Парикмахерша встала, Славик посмотрел на её туго обтянутые бёдра очень сердито. На базарчике купил всё, что требовалось, она не ходила с ним по рядам, ждала на выходе. У себя в комнате общежития парикмахерша принялась нарезать буженину красивыми пластиками и раскладывать по тарелке. Славик стоял сзади, крепко обняв за талию, и думал, что теперь всё удачно получается. Никто его с ней вместе не заметил ни в доме, ни возле подъезда. Можно сделать так, что никто не увидит, как он уйдёт. Причём сделать прямо сейчас, пока ненависть чиста и тверда, как ледяная глыба. Мёртвая, она потеряет власть над ним. Он перестанет чувствовать себя посаженным на цепь зверем, обретёт человеческую независимость.

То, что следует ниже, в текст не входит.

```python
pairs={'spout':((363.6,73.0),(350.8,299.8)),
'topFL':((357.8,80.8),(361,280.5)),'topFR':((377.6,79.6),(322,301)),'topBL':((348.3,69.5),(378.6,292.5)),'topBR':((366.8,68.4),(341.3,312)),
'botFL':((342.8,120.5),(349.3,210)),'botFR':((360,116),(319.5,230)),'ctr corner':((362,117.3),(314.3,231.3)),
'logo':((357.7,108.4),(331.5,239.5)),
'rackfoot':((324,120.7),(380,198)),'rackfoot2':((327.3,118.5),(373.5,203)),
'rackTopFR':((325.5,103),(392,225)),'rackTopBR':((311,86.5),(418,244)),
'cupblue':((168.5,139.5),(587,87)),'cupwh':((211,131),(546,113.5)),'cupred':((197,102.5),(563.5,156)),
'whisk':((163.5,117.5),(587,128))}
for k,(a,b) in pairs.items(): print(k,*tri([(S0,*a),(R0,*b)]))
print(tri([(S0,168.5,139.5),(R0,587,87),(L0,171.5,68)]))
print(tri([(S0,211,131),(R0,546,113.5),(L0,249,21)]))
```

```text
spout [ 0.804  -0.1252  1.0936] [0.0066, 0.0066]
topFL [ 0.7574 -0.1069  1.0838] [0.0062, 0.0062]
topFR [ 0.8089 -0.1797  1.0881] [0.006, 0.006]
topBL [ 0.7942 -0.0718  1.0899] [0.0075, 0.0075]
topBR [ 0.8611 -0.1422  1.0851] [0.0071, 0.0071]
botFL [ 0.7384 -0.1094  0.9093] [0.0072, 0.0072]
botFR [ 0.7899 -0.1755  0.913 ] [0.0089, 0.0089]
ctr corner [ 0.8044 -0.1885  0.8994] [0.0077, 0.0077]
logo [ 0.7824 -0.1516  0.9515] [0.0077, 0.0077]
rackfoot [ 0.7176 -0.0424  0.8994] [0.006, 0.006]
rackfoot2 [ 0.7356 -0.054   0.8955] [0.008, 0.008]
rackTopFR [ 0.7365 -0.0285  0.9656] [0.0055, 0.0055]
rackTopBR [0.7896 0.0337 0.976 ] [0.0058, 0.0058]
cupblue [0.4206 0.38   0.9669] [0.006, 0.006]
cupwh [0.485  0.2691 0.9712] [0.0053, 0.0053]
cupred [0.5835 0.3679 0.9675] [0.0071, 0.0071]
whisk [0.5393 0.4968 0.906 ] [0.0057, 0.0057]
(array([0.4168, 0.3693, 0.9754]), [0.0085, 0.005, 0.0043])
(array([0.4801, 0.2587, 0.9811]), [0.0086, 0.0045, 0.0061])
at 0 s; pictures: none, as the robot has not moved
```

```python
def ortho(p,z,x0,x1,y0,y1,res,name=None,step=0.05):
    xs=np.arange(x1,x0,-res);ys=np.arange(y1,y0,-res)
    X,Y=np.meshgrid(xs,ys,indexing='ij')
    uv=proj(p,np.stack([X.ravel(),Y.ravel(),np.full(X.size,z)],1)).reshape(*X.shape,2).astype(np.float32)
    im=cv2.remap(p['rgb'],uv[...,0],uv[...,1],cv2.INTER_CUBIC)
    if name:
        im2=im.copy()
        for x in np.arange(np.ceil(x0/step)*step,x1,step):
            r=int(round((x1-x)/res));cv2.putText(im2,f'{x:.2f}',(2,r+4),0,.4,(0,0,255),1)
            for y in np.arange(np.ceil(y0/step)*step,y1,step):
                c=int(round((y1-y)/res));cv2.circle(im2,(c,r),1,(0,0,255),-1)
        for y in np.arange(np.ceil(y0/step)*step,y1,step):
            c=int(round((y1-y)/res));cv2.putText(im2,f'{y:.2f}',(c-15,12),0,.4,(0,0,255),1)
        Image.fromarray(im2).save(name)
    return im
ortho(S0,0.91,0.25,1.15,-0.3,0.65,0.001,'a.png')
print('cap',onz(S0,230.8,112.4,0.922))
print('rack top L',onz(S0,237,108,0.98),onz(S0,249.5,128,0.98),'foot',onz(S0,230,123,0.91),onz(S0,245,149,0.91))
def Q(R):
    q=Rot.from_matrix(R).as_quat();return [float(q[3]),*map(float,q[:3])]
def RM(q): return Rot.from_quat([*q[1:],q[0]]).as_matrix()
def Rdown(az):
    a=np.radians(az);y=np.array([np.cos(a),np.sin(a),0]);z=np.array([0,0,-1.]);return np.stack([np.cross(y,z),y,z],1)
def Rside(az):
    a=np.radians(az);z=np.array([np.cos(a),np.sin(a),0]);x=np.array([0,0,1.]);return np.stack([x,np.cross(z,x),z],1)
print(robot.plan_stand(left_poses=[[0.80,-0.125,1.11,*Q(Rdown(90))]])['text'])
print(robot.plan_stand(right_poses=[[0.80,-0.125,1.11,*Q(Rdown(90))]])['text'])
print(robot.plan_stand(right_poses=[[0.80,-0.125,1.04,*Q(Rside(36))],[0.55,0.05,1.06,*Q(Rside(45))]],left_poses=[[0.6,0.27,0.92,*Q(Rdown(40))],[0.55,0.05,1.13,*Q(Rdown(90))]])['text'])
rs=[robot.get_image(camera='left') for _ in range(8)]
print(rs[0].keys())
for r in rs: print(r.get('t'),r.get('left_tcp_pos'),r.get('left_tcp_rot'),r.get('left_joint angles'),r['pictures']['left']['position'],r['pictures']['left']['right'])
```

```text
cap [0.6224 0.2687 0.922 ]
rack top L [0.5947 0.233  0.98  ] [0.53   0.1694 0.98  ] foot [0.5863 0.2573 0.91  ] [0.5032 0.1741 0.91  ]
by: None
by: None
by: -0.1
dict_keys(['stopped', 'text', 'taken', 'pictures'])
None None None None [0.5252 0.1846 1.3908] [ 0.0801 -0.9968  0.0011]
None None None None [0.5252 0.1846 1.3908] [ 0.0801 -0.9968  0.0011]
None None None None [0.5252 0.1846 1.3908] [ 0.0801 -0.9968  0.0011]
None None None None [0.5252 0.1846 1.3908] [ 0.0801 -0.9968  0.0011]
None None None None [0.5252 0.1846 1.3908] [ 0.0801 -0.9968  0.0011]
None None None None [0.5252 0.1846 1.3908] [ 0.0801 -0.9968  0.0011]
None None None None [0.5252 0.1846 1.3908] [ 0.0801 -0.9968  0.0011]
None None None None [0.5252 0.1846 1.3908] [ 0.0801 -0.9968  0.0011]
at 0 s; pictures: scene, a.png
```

– Ты мне ещё утром понравился, – сказала безымянная парикмахерша, повернув неприятное лицо, – такой молодой, а уже серьёзный. Только тормозной маленько.
Славик старательно улыбнулся.
«Врёшь, – подумал он, – всё врёшь! Утром балдела от безнаказанности, зато сейчас получишь конкретно по заслугам».
В городе он не прописан, паспорт никому не предъявлял, и, значит, как бы здесь и не существует. С ней прежде не пересекались, ни в какой её записной книжке не значится. И ни к чему в комнате пока не притронулся. И притрагиваться не будет. Пора делать дело и уходить. Правда, теперь он ненавидит и хочет её чуть поменьше, чем утром, и гораздо меньше, чем ту, с вырезом, но все равно: освободиться от беспредельной власти может лишь убив. Другого выхода нет.
Поморщился, рассмотрев близко влажную шею с дешёвенькой цепочкой. Оглянулся по сторонам в поисках увесистого предмета. Надо разом, чтобы шлёп – и нету. Парикмахерша, словно почувствовав, обернулась.
– Включи музыку, выбери что-нибудь танцевальное.
Славик направился к магнитоле. «Останутся отпечатки. Ничего, сотру после». Включил и автоматически навёл волну своей привычной радиостанции, утром передавшей ему шоколадного зайца. Из города сразу уехать на междугороднем автобусе, в кассах паспорт не спрашивают. Хозяйке оставить записку, что убыл в командировку и больше не вернётся, все вещи оставляет в подарок. Она зайдёт в квартиру через несколько месяцев, по окончании срока, и будет очень рада. Взять только ноутбук. А из другого города улететь на Бали, нет, лучше всё-таки в Мексику. Года на три. Вот такой получится шоколадный заяц.
– Чего молчишь, рассказал бы что-нибудь весёленькое, – парикмахерша достала из шкафчика рюмки.
«Раз подарила песню, значит, обязательно придёт сегодня! – вдруг догадался Славик. – Деньги все, конечно, истратила, поэтому разденется и будет лежать на площадке до посинения. А меня-то дома нет!»
Он молча направился к двери.
– Ты куда? Сигарет купи!
Вышел из подъезда, с сожалением вспомнив, что не стёр отпечатки с магнитолы, и бросился бежать. «Лежит, конечно, лежит там опять…» Вверх по лестнице на свой пятый этаж скакал бешеным австралийским кенгуру, на четвёртом не выдержал, глянул вверх. Сверху на него смотрела Вика, но не голая, а совсем наоборот: в белом летнем лёгком платье, белых туфлях, и при сумочке, тоже белой, с новой причёской. Он и не догадывался, сколько можно всего накупить на китайском рынке за пятьсот долларов. И не знал пока, что в дополнение ко всему под платьем тоже белоснежное бельё. Полный комплект в подарок. Она стояла, облокотившись на перила, смотрела, как он скачет. Задержав дыхание, Славик перешёл на медленный шаг.
– Привет, с днём рождения!
– Привет, спасибо.
Прошёл мимо. Вставил ключ в замочную скважину. Обернулся.